Sheesh. My sister, the goodie two-shoes. We’d been out here today to help Charleigh with her chores. Now Brielle couldn’t wait to do someone else’s. I was sure she also itched to get back inside the wards as quickly as possible. Our sixteenth birthday was in two days, and she took Dad seriously that we wouldn’t see it if we broke our promise to stay within the shield.
“You know, you volunteer way too much. You deserve a break. You already do more than your fair share,” I said.
“Well, someone has to do yours, don’t they?” she retorted.

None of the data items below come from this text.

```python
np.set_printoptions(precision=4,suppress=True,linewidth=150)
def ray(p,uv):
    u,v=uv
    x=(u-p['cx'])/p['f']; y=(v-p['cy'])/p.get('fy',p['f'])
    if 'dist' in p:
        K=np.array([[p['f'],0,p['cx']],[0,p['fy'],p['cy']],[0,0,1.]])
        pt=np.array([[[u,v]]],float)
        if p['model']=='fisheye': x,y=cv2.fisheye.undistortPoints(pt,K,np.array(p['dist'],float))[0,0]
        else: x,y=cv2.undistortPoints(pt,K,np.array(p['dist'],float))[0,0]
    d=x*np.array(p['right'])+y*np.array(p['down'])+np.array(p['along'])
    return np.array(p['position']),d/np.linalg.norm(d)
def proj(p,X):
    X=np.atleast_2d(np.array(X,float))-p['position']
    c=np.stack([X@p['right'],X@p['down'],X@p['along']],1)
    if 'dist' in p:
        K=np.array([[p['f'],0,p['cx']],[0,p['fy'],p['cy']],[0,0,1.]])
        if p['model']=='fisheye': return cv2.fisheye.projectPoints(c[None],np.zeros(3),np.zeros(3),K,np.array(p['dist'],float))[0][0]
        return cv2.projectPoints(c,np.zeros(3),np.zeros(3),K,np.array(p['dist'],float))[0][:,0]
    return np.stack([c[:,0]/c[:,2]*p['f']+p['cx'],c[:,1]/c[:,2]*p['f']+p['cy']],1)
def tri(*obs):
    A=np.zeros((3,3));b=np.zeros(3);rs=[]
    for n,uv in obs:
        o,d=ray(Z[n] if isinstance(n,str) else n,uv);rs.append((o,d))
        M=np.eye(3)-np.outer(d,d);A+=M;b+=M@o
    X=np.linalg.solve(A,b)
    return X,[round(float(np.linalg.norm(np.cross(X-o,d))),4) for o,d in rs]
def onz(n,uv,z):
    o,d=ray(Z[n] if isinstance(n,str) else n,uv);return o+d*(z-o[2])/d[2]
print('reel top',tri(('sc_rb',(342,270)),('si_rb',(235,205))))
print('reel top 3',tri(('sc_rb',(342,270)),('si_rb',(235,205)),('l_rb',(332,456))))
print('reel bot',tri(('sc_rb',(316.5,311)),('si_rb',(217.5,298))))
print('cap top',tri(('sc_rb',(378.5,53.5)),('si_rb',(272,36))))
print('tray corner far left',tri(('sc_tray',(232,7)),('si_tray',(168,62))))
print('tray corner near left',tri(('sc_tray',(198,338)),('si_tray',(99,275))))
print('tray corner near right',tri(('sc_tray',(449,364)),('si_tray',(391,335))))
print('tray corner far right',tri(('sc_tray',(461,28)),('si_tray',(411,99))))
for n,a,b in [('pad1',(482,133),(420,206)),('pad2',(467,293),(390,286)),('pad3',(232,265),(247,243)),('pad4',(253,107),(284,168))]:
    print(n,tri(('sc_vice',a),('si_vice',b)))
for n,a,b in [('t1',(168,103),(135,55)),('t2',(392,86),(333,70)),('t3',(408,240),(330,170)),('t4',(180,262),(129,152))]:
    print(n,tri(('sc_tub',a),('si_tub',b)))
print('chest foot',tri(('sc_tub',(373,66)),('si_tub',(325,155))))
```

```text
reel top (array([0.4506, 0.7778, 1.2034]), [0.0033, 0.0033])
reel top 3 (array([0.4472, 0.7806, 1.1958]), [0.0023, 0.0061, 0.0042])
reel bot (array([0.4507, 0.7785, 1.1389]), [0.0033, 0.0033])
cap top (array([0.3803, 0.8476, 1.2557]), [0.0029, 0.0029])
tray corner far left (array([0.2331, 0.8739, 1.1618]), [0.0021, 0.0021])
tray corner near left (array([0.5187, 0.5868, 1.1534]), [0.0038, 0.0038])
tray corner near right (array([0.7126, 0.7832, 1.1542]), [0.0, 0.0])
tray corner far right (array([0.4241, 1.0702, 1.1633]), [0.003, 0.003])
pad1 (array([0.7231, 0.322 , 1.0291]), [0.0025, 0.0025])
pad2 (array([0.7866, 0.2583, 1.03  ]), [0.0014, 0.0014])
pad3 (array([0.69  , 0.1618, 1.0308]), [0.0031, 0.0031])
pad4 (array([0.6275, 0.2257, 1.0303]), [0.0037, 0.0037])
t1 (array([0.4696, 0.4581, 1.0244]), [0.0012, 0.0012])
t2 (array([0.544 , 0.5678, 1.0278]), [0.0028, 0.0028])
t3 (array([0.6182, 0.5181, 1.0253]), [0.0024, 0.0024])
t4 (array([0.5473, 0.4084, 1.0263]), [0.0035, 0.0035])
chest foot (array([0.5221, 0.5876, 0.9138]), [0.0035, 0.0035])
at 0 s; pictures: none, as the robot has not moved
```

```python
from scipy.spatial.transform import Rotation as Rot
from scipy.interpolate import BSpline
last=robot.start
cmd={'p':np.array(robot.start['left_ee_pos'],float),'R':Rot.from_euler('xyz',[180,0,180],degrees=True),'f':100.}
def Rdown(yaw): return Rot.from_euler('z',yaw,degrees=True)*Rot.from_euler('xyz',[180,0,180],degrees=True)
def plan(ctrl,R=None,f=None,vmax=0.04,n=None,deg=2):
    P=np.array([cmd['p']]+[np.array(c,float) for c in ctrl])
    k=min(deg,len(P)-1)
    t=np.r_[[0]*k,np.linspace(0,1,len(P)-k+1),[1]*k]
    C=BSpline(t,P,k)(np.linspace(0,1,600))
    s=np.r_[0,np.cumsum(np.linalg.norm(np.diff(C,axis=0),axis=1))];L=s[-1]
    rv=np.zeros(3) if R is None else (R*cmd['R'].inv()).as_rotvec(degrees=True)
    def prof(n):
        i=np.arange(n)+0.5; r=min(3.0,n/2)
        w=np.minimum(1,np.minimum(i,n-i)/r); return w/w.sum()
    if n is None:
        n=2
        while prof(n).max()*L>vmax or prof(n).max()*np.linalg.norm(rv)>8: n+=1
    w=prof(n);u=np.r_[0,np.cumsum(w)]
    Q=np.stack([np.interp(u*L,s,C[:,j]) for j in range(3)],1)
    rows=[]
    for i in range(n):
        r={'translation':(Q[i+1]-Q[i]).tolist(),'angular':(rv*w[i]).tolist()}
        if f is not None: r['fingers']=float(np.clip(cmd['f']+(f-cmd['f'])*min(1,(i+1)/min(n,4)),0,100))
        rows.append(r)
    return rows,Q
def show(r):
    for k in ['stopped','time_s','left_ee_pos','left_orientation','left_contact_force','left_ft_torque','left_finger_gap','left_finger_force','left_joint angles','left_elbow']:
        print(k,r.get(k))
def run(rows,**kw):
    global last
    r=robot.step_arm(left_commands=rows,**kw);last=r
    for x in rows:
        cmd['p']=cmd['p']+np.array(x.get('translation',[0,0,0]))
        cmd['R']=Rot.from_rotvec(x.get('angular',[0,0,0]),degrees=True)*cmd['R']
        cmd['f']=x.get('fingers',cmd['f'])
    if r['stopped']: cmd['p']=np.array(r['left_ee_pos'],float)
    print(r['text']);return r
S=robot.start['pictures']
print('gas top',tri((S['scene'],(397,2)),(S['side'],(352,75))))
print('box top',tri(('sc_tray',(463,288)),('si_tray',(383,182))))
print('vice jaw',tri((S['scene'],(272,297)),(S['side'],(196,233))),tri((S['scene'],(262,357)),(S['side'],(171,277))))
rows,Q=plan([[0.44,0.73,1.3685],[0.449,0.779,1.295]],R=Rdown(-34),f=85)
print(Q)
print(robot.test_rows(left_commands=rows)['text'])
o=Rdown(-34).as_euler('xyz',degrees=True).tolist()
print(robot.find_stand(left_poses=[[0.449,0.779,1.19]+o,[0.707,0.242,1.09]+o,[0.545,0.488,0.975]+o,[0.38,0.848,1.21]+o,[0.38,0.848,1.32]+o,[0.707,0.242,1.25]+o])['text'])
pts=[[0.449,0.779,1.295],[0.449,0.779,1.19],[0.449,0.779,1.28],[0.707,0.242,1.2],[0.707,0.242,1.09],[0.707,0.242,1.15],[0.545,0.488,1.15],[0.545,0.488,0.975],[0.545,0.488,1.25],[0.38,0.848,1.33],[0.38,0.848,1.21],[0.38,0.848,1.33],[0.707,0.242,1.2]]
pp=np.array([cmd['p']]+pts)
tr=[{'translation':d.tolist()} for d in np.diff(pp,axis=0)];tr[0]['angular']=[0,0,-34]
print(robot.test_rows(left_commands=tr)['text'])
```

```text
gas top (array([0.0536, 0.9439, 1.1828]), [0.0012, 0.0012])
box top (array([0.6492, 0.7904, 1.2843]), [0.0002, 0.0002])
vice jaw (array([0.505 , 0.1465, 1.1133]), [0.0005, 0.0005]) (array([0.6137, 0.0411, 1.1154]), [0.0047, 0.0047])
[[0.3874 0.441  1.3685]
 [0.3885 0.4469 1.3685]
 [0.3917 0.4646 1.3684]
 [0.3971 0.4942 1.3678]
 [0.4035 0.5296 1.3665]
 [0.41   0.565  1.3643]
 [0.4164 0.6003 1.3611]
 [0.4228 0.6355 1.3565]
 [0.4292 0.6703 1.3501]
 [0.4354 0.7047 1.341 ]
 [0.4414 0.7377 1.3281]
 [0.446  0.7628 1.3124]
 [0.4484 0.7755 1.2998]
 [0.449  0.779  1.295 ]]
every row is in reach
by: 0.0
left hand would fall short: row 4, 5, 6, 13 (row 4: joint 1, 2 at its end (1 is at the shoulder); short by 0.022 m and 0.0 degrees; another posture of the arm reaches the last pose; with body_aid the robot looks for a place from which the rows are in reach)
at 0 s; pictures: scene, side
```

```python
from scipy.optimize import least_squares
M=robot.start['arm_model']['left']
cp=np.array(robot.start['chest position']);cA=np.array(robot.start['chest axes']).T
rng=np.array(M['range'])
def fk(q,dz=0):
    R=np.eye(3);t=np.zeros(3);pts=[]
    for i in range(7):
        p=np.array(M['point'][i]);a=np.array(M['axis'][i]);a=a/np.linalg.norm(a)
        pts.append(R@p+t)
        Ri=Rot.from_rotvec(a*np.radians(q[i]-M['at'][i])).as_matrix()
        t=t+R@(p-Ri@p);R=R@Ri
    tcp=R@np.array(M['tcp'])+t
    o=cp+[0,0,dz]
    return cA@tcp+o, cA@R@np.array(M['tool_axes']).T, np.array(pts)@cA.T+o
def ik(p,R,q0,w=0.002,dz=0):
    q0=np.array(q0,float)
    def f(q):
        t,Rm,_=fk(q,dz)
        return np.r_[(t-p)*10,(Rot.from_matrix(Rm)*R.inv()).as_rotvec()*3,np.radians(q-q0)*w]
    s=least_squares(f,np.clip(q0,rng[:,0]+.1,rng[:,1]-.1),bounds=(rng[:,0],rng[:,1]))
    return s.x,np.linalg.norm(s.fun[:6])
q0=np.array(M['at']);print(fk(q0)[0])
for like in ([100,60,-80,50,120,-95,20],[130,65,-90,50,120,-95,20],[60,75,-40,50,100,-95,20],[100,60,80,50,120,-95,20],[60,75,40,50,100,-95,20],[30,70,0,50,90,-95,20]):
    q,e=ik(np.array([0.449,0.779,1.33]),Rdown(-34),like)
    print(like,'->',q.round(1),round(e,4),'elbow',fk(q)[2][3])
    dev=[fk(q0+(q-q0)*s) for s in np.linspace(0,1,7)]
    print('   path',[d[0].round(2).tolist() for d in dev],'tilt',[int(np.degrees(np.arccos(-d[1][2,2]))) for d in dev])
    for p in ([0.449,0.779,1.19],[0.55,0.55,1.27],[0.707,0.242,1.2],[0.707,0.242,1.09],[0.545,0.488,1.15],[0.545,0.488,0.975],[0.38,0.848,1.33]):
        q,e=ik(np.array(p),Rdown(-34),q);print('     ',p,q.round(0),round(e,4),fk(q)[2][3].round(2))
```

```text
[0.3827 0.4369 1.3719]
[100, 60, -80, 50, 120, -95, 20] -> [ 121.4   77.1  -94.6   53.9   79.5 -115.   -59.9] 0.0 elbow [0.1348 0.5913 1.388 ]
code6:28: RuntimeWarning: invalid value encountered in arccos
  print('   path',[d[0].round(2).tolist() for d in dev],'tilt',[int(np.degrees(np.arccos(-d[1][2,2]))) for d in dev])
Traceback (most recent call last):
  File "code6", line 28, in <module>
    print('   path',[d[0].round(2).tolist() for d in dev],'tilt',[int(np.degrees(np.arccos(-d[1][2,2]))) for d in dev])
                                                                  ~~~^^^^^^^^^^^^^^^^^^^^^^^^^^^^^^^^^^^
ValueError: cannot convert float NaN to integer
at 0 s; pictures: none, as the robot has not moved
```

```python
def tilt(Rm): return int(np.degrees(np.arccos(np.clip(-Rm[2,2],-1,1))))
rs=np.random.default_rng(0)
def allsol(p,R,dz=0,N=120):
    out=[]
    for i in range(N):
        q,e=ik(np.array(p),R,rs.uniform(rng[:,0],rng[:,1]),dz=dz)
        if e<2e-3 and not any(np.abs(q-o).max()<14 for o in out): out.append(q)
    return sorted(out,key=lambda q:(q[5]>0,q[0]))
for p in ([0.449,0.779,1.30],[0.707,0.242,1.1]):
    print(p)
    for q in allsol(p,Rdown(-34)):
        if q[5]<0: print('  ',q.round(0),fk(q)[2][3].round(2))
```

“The sun will be setting soon,” Charleigh chimed in to prevent an argument before it started. She bumped her shoulder against mine. “And when you get back, you can finally talk to your parents.”
I frowned. “They have more important things to worry about.”
Brielle opened her mouth to argue, but then a twig snapped not too far in the distance. Thinking the demon was back, I grinned before spinning on my heel to the right and taking off again.
And nearly ran into a pack of zombies.
Mom and Aunt Vanessa’s sperm donor had created what was probably the most unnatural part of everything in our world, which was saying a lot. He’d mashed up a highly contagious virus with necromancy black magic and spread it at the beginning of the war. Whether he had any idea it would continue infecting humans seventeen years later, nobody knew, but pretty much every human who died reanimated with a craving for flesh worse than a newborn vampire’s thirst for blood.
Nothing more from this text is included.